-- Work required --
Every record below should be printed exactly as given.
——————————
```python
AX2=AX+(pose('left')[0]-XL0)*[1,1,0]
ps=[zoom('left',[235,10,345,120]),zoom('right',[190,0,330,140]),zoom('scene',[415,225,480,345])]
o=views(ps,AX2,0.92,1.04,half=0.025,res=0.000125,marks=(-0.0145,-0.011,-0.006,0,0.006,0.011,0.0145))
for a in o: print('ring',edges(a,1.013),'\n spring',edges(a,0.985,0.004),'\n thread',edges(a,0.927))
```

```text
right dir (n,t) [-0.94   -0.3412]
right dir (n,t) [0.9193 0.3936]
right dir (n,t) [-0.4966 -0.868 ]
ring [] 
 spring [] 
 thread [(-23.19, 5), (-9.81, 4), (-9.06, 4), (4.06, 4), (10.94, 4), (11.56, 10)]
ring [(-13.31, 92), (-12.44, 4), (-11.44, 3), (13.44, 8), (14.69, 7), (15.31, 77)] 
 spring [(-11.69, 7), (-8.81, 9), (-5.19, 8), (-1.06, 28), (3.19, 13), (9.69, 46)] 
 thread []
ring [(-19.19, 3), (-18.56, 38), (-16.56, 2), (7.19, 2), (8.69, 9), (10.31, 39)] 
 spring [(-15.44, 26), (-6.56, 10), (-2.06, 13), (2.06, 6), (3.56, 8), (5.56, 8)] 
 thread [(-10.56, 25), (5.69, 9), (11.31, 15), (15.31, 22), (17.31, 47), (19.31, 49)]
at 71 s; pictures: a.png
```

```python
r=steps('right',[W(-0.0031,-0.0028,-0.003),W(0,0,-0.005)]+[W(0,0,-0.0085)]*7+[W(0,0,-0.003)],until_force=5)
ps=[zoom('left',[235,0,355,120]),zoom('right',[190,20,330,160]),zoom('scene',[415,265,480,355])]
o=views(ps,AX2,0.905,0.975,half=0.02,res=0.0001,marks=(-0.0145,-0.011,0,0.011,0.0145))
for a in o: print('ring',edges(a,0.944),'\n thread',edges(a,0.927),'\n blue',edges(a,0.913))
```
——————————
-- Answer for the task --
```python
AX2=AX+(pose('left')[0]-XL0)*[1,1,0]
ps=[zoom('left',[235,10,345,120]),zoom('right',[190,0,330,140]),zoom('scene',[415,225,480,345])]
o=views(ps,AX2,0.92,1.04,half=0.025,res=0.000125,marks=(-0.0145,-0.011,-0.006,0,0.006,0.011,0.0145))
for a in o: print('ring',edges(a,1.013),'\n spring',edges(a,0.985,0.004),'\n thread',edges(a,0.927))
```

```text
right dir (n,t) [-0.94   -0.3412]
right dir (n,t) [0.9193 0.3936]
right dir (n,t) [-0.4966 -0.868 ]
ring [] 
 spring [] 
 thread [(-23.19, 5), (-9.81, 4), (-9.06, 4), (4.06, 4), (10.94, 4), (11.56, 10)]
ring [(-13.31, 92), (-12.44, 4), (-11.44, 3), (13.44, 8), (14.69, 7), (15.31, 77)] 
 spring [(-11.69, 7), (-8.81, 9), (-5.19, 8), (-1.06, 28), (3.19, 13), (9.69, 46)] 
 thread []
ring [(-19.19, 3), (-18.56, 38), (-16.56, 2), (7.19, 2), (8.69, 9), (10.31, 39)] 
 spring [(-15.44, 26), (-6.56, 10), (-2.06, 13), (2.06, 6), (3.56, 8), (5.56, 8)] 
 thread [(-10.56, 25), (5.69, 9), (11.31, 15), (15.31, 22), (17.31, 47), (19.31, 49)]
at 71 s; pictures: a.png
```

```python
r=steps('right',[W(-0.0031,-0.0028,-0.003),W(0,0,-0.005)]+[W(0,0,-0.0085)]*7+[W(0,0,-0.003)],until_force=5)
ps=[zoom('left',[235,0,355,120]),zoom('right',[190,20,330,160]),zoom('scene',[415,265,480,355])]
o=views(ps,AX2,0.905,0.975,half=0.02,res=0.0001,marks=(-0.0145,-0.011,0,0.011,0.0145))
for a in o: print('ring',edges(a,0.944),'\n thread',edges(a,0.927),'\n blue',edges(a,0.913))
```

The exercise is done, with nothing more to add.